- Stablecoins on the Ethereum network have just reached a new all-time high, in line with the global number of stablecoins
- Assessing the coming regulatory headwinds and the potential impact on liquidity will be critical
The global market capitalization of stablecoins just hit a new all-time high, with Ethereum also accounting for the lion’s share of that growth. But what does this mean for the network in terms of liquidity and growth?
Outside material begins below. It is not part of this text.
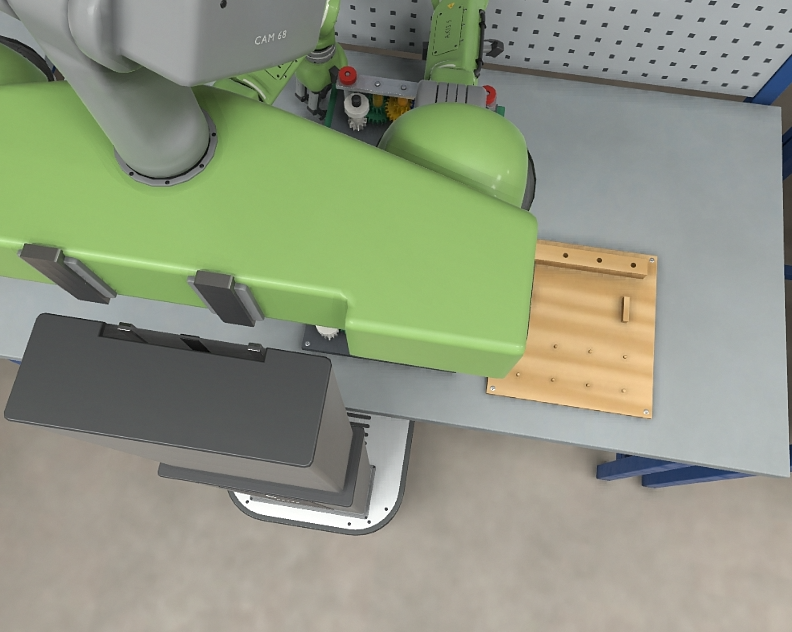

The total market capitalization of stablecoins at the time of writing was $205.79 billion, most of which was in Ethereum. According to DeFiLlama, Ethereum’s market cap at the time of writing was $117.39 billion. In fact, this seemed to equal 54.32% of the total market capitalization.
These figures for Ethereum’s stablecoin market cap marked a new ATH for the network. It surpassed the previous ATH level reached in February 2022, thanks to robust stablecoin inflows over the past two months.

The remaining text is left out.